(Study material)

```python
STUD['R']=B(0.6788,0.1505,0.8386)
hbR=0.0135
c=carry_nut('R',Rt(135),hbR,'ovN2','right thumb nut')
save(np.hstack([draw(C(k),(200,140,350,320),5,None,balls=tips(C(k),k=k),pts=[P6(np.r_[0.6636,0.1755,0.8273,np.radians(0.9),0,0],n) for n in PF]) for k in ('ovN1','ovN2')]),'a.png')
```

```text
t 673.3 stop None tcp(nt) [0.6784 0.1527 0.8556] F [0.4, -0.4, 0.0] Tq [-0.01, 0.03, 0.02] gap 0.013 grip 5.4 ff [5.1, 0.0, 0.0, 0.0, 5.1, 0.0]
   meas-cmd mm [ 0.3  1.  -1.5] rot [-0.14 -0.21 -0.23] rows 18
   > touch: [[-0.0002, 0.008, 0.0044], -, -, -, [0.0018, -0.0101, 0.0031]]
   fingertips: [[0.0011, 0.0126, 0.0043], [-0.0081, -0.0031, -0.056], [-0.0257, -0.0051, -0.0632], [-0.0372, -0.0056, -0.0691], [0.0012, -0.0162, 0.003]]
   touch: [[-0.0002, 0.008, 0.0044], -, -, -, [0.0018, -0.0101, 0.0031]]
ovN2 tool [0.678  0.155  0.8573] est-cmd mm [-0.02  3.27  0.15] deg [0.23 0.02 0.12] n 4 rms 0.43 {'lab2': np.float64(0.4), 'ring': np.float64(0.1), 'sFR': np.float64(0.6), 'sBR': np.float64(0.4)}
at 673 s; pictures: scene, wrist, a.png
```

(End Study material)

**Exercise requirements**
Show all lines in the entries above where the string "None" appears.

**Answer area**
save(np.hstack([draw(C(k),(200,140,350,320),5,None,balls=tips(C(k),k=k),pts=[P6(np.r_[0.6636,0.1755,0.8273,np.radians(0.9),0,0],n) for n in PF]) for k in ('ovN1','ovN2')]),'a.png')
t 673.3 stop None tcp(nt) [0.6784 0.1527 0.8556] F [0.4, -0.4, 0.0] Tq [-0.01, 0.03, 0.02] gap 0.013 grip 5.4 ff [5.1, 0.0, 0.0, 0.0, 5.1, 0.0]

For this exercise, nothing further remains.